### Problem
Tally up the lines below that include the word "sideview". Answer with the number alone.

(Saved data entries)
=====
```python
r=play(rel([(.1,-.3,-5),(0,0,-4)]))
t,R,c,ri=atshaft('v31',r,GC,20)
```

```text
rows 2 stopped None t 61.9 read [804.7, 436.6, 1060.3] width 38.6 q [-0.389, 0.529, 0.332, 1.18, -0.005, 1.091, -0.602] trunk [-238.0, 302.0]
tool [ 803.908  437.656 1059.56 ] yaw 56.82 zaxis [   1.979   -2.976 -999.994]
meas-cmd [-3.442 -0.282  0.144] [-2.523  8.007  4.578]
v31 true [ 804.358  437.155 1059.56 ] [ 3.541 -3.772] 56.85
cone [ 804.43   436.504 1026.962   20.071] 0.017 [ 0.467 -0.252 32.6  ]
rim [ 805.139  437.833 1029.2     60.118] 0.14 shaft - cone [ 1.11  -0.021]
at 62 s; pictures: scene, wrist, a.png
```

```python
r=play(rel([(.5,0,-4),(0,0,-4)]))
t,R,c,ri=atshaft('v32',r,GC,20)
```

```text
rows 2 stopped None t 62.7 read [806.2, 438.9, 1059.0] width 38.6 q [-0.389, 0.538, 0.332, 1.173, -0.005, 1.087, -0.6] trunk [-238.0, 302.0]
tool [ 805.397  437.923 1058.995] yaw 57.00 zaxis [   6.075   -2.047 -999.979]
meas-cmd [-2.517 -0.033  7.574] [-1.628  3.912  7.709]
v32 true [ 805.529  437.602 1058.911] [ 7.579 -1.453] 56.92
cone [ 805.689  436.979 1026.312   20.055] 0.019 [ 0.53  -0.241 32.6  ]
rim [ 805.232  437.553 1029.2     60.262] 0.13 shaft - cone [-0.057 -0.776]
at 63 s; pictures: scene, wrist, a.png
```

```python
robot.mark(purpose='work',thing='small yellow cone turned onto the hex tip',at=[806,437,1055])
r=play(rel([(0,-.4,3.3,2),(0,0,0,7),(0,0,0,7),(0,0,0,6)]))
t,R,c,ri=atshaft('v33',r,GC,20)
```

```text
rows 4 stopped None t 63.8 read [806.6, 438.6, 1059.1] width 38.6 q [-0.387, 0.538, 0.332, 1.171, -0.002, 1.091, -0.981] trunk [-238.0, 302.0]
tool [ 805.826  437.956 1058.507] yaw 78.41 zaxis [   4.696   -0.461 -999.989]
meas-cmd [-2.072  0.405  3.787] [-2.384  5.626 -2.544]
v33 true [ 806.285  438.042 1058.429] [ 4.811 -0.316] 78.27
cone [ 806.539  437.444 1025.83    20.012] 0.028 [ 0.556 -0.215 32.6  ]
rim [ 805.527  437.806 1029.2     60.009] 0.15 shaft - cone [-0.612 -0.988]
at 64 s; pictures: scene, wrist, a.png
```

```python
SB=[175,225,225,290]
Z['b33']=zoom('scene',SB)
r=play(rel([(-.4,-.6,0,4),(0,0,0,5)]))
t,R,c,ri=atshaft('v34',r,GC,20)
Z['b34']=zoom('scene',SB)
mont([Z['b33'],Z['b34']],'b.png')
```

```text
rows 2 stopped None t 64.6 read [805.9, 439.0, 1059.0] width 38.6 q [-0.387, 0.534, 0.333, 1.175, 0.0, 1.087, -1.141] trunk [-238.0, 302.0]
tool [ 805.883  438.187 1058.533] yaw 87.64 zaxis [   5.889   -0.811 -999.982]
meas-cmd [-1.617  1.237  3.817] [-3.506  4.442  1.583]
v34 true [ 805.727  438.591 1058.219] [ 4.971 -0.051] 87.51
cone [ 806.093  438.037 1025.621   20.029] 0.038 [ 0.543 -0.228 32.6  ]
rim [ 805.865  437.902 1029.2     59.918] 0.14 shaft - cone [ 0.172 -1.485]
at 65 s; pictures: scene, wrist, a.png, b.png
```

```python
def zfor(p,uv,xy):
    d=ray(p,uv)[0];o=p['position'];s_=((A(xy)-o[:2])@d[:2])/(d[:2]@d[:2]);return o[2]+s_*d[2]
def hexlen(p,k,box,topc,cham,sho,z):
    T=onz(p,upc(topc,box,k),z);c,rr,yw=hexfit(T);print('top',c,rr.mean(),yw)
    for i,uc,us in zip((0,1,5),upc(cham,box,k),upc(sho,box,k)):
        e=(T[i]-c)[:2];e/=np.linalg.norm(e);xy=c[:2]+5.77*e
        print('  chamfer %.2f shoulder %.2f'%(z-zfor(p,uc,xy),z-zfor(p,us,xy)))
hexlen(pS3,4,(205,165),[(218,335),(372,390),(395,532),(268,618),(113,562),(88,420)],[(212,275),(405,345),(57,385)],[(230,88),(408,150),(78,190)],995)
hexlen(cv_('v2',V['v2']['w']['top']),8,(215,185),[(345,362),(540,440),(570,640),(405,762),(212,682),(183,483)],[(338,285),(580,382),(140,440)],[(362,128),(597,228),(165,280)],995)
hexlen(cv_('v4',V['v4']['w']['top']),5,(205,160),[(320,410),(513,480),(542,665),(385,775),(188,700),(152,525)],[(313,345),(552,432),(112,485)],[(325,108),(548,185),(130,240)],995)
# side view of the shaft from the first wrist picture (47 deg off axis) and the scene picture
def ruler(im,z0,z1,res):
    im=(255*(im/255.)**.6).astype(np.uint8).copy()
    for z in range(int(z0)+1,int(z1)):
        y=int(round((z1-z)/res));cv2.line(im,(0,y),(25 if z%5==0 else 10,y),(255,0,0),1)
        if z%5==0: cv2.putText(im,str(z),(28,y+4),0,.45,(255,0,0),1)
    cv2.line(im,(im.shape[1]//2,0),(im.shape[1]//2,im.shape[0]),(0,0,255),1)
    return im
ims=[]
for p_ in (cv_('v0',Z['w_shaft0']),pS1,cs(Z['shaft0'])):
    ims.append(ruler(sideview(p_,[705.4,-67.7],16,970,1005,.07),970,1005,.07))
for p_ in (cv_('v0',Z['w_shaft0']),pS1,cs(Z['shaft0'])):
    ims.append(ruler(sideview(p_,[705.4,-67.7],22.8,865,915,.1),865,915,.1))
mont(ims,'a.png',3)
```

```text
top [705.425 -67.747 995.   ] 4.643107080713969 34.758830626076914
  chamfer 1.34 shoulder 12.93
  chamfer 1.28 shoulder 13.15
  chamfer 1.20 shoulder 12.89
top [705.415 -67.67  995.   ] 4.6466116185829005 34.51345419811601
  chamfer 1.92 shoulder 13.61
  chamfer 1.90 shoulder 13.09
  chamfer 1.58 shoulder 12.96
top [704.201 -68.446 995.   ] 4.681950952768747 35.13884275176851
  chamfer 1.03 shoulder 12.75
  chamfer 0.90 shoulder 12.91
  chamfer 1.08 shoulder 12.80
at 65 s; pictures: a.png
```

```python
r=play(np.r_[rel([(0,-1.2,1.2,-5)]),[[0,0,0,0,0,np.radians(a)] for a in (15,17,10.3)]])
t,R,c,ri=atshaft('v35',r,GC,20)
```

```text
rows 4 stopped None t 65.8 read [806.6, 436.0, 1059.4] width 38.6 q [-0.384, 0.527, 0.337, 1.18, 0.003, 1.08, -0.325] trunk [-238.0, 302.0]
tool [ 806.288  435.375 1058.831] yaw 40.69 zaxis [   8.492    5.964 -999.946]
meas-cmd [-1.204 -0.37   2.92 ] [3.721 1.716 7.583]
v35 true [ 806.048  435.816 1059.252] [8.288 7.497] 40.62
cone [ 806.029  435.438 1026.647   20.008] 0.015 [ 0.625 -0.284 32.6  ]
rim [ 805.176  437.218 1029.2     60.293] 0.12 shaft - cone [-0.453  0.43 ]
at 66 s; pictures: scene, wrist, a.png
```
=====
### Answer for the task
2